From Performative to Practical: What Real Accessibility Commitment Looks Like

Let’s be honest: we’ve all seen it.

The slick social media post during Disability Employment Awareness Month. The glossy diversity report with stock photos of wheelchair users. The event venue claims to be inclusive until you ask where the accessible washroom is (and they say, “It’s out back, past the kitchen”).

Welcome to the world of performative accessibility.

It’s the well-meaning surface-level stuff that looks good from the outside but doesn’t actually change anything for disabled people. And if we’re serious about inclusion, we need to move beyond it

Because accessibility isn’t a photo op or a one-time policy update. It’s a practice. A mindset. And it has to show up in the real world every day, in every decision.

So, what does that shift look like?

Performative: “We care about accessibility.”

Practical: “Here’s how we’re doing the work, and here’s who’s leading it.”

Stating your commitment to accessibility means very little if it isn’t backed by action. The difference? Real commitment is measurable, transparent, and accountable.

Have you hired people with lived experience to help guide your accessibility work? Have you created policies with the disabled community, not just for them? Are you sharing what’s working and what still needs improvement?

Lip service may buy you time. But authenticity earns trust.

Performative: Adding captions to a video…once.

Practical: Making accessible content your default, not your exception.

Real accessibility means building practices that include everyone right from the start. That means:

  • Captions on every video.
  • Alt text on every image.
  • No key information is hidden in PDFs or graphics without text alternatives.

If someone can only access your message sometimes, that’s not accessibility. That’s luck.

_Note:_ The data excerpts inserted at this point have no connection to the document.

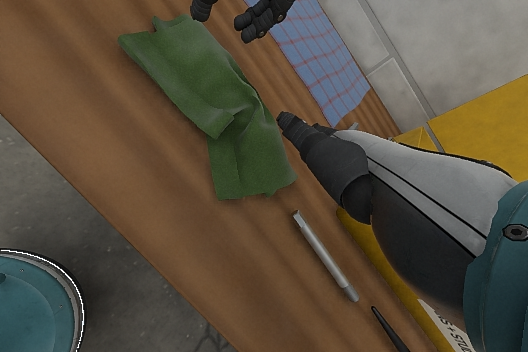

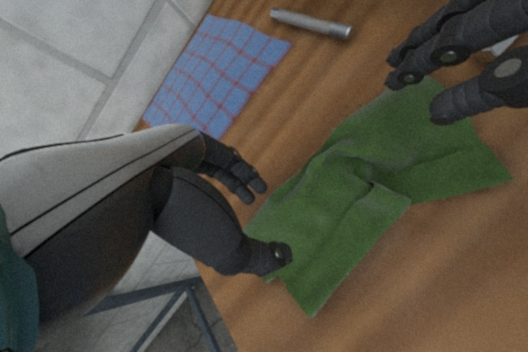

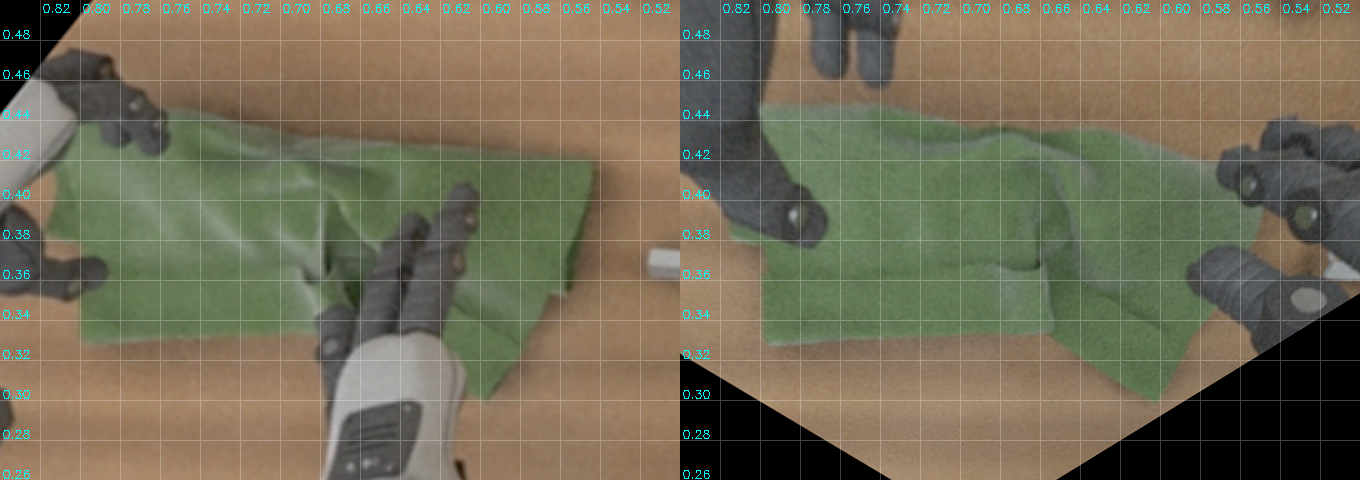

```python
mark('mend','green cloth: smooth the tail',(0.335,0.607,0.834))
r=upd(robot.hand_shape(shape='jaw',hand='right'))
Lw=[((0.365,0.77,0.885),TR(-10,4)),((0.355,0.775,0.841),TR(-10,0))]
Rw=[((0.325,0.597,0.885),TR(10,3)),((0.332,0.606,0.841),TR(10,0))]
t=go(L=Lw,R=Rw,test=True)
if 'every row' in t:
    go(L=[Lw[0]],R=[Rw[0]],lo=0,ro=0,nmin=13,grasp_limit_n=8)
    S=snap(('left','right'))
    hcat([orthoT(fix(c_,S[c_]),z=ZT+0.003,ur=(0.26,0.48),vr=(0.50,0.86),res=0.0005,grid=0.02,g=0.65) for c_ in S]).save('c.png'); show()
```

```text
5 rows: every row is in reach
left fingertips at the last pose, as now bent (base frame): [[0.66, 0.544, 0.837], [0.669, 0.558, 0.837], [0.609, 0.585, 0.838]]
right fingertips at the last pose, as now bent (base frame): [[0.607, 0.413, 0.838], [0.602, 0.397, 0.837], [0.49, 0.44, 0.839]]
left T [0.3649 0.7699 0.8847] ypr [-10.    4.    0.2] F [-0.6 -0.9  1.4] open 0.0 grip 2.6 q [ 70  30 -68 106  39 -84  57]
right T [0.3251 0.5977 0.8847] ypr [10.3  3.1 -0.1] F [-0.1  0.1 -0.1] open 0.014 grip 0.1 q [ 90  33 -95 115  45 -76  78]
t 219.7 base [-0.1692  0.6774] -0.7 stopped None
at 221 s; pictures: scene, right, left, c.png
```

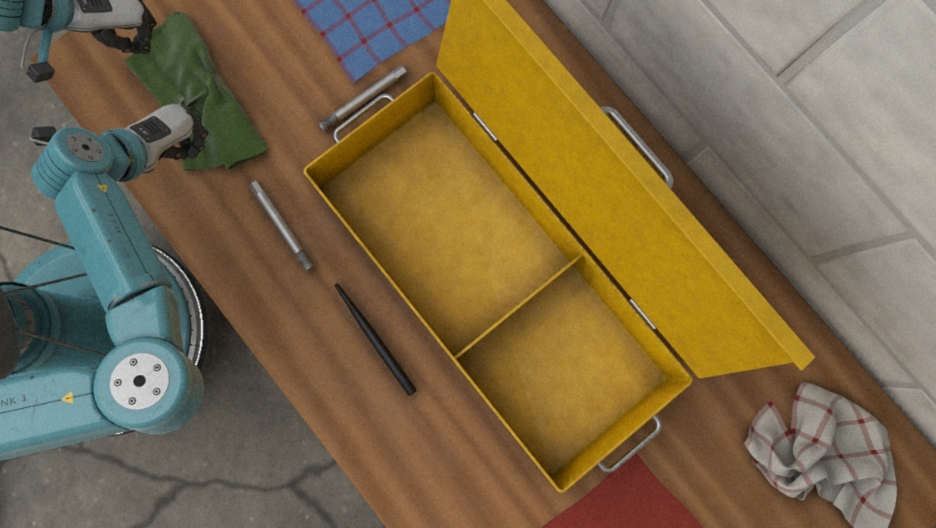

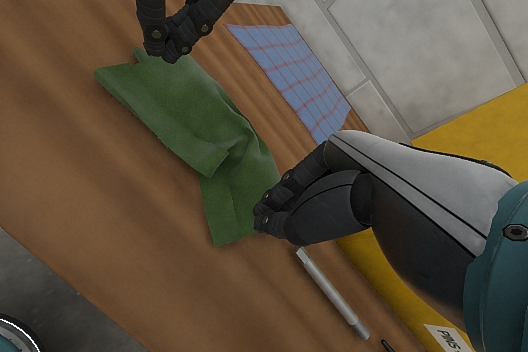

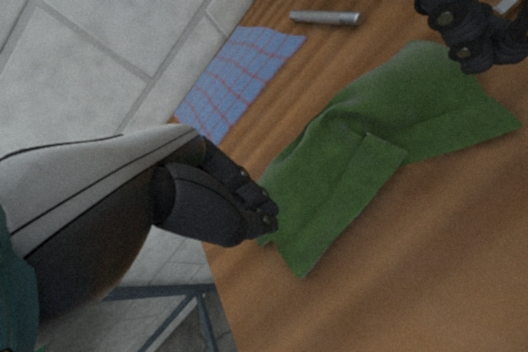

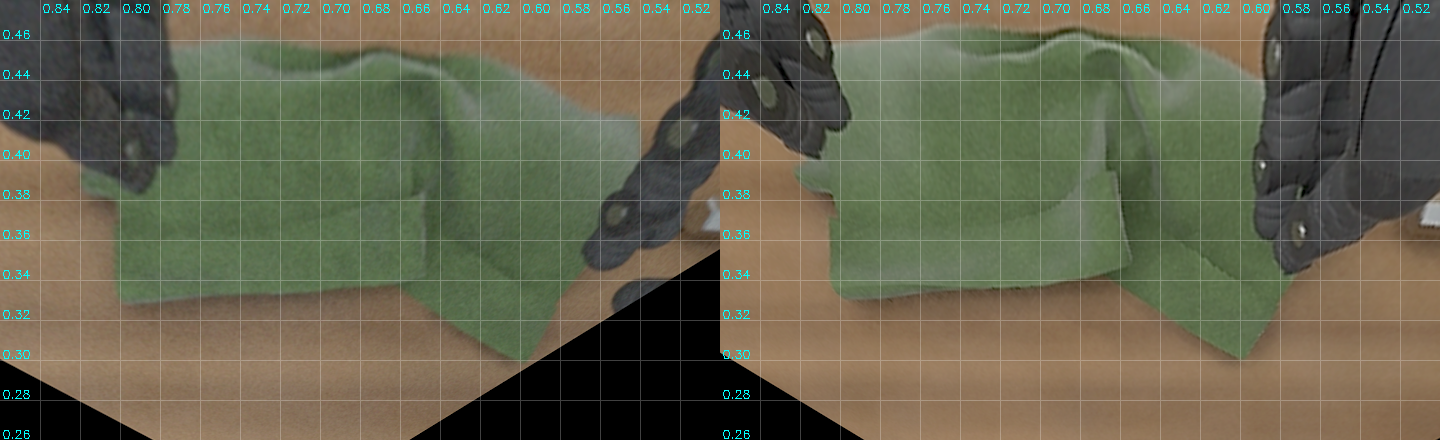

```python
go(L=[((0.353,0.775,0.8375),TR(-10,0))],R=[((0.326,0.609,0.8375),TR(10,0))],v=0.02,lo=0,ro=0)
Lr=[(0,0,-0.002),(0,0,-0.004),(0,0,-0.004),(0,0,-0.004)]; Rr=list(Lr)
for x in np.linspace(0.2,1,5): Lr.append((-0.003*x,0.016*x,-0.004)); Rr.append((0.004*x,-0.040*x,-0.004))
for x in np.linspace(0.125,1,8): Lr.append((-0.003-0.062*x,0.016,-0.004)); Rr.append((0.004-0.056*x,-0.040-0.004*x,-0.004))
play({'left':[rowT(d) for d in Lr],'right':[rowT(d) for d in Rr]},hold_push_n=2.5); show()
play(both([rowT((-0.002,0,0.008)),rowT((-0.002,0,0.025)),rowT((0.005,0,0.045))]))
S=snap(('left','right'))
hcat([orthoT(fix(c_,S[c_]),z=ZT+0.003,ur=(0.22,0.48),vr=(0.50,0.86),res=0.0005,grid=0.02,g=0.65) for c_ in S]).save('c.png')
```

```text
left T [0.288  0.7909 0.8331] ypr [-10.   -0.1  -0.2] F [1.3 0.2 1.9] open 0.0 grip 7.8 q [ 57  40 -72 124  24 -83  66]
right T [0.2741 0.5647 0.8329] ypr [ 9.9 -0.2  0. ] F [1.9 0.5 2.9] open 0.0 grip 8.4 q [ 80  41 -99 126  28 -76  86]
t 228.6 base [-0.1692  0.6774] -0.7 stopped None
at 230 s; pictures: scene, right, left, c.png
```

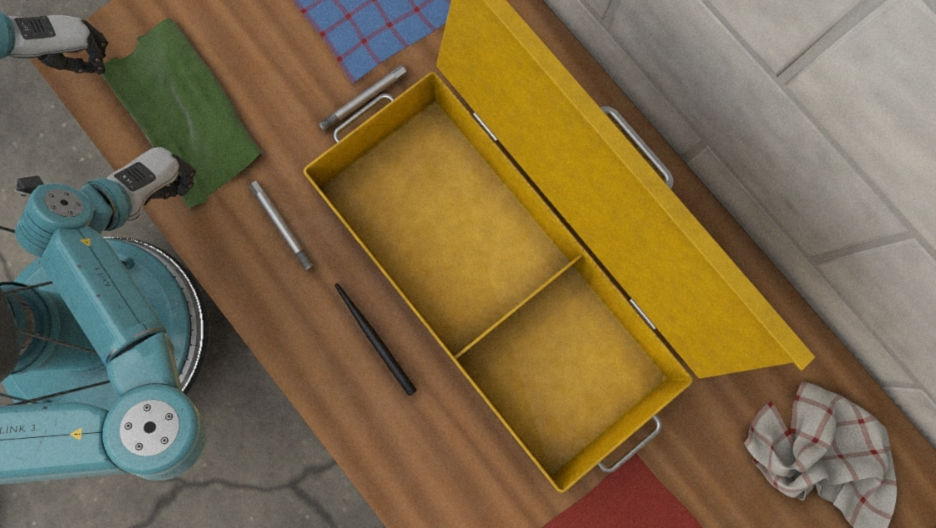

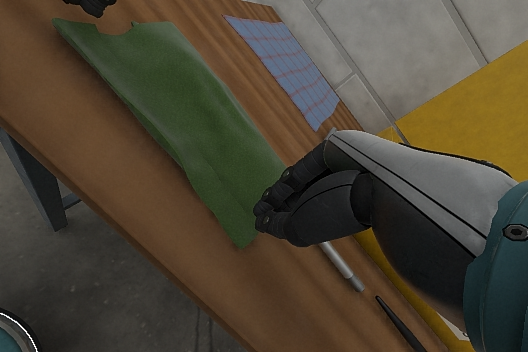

True inclusion isn’t reactive; it’s routine.

Performative: Hosting an “inclusive” event in an inaccessible space.

Practical: Designing experiences that actually work for everyone.

You can’t claim inclusion if someone can’t physically get through the door or navigate your event once inside.

An accessible event is one where:

  • The venue has barrier-free entry and washrooms
  • Sign language interpreters and live captions are available.
  • You ask about access needs up front and honour them.

And that goes for digital spaces too. Accessibility doesn’t stop at the login screen.

Performative: Talking about disability only when it’s trending.

Practical: Making accessibility part of your ongoing story.

Disabled people exist all year, not just during Disability Pride Month.

If you only post about accessibility in October or tweet a hashtag once a year, it sends a message: “This isn’t really part of who we are.” Inclusion should always be part of your voice, your values, and your brand, always.

The organizations that get this right? They’re the ones who listen year-round, who invest in long-term change, and who centre people, not optics.

Real talk time

Performative gestures might win applause for a moment. But practical, sustained action is what changes lives and businesses for the better.

If you’re not sure where to start, begin by listening. Talk to disabled people. Hire them. Pay them for their expertise. Make space for their leadership. And be willing to get uncomfortable if it means getting better.

Accessibility isn’t about getting it perfect; it’s about getting it right.

And that starts when we stop performing and start doing.